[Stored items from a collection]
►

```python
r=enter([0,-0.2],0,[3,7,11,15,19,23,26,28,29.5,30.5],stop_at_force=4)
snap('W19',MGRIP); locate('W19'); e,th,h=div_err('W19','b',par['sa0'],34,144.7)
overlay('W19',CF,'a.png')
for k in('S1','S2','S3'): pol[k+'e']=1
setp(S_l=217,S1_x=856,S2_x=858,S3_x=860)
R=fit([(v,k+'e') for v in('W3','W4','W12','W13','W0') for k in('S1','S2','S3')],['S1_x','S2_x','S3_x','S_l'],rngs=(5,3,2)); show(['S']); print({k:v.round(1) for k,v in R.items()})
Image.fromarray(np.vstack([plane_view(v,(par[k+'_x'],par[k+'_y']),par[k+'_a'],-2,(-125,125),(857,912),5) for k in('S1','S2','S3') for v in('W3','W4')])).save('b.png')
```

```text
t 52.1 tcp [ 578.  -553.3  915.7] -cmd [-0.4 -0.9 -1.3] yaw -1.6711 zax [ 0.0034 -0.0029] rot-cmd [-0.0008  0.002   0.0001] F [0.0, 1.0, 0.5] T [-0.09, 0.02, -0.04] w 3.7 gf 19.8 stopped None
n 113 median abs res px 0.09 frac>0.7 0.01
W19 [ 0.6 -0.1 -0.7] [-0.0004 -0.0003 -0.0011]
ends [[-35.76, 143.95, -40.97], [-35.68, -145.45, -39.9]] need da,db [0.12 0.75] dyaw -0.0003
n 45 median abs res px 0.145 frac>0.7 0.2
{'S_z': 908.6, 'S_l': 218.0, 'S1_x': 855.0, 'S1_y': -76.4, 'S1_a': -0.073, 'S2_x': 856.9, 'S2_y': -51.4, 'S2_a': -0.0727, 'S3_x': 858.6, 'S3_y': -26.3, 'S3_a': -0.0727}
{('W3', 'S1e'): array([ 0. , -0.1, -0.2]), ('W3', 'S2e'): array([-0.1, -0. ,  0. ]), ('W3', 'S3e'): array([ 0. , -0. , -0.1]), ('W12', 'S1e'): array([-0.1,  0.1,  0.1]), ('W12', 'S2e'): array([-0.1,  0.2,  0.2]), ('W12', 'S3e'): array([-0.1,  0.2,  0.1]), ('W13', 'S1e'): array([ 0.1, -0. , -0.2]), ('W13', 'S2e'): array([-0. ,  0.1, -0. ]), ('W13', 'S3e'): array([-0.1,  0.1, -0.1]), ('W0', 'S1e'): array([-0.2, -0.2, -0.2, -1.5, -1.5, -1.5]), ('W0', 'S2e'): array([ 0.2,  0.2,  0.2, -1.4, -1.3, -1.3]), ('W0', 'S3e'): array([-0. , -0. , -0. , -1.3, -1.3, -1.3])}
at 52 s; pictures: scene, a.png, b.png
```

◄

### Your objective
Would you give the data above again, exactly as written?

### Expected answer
```python
r=enter([0,-0.2],0,[3,7,11,15,19,23,26,28,29.5,30.5],stop_at_force=4)
snap('W19',MGRIP); locate('W19'); e,th,h=div_err('W19','b',par['sa0'],34,144.7)
overlay('W19',CF,'a.png')
for k in('S1','S2','S3'): pol[k+'e']=1
setp(S_l=217,S1_x=856,S2_x=858,S3_x=860)
R=fit([(v,k+'e') for v in('W3','W4','W12','W13','W0') for k in('S1','S2','S3')],['S1_x','S2_x','S3_x','S_l'],rngs=(5,3,2)); show(['S']); print({k:v.round(1) for k,v in R.items()})
Image.fromarray(np.vstack([plane_view(v,(par[k+'_x'],par[k+'_y']),par[k+'_a'],-2,(-125,125),(857,912),5) for k in('S1','S2','S3') for v in('W3','W4')])).save('b.png')
```

```text
t 52.1 tcp [ 578.  -553.3  915.7] -cmd [-0.4 -0.9 -1.3] yaw -1.6711 zax [ 0.0034 -0.0029] rot-cmd [-0.0008  0.002   0.0001] F [0.0, 1.0, 0.5] T [-0.09, 0.02, -0.04] w 3.7 gf 19.8 stopped None
n 113 median abs res px 0.09 frac>0.7 0.01
W19 [ 0.6 -0.1 -0.7] [-0.0004 -0.0003 -0.0011]
ends [[-35.76, 143.95, -40.97], [-35.68, -145.45, -39.9]] need da,db [0.12 0.75] dyaw -0.0003
n 45 median abs res px 0.145 frac>0.7 0.2
{'S_z': 908.6, 'S_l': 218.0, 'S1_x': 855.0, 'S1_y': -76.4, 'S1_a': -0.073, 'S2_x': 856.9, 'S2_y': -51.4, 'S2_a': -0.0727, 'S3_x': 858.6, 'S3_y': -26.3, 'S3_a': -0.0727}
{('W3', 'S1e'): array([ 0. , -0.1, -0.2]), ('W3', 'S2e'): array([-0.1, -0. ,  0. ]), ('W3', 'S3e'): array([ 0. , -0. , -0.1]), ('W12', 'S1e'): array([-0.1,  0.1,  0.1]), ('W12', 'S2e'): array([-0.1,  0.2,  0.2]), ('W12', 'S3e'): array([-0.1,  0.2,  0.1]), ('W13', 'S1e'): array([ 0.1, -0. , -0.2]), ('W13', 'S2e'): array([-0. ,  0.1, -0. ]), ('W13', 'S3e'): array([-0.1,  0.1, -0.1]), ('W0', 'S1e'): array([-0.2, -0.2, -0.2, -1.5, -1.5, -1.5]), ('W0', 'S2e'): array([ 0.2,  0.2,  0.2, -1.4, -1.3, -1.3]), ('W0', 'S3e'): array([-0. , -0. , -0. , -1.3, -1.3, -1.3])}
at 52 s; pictures: scene, a.png, b.png
```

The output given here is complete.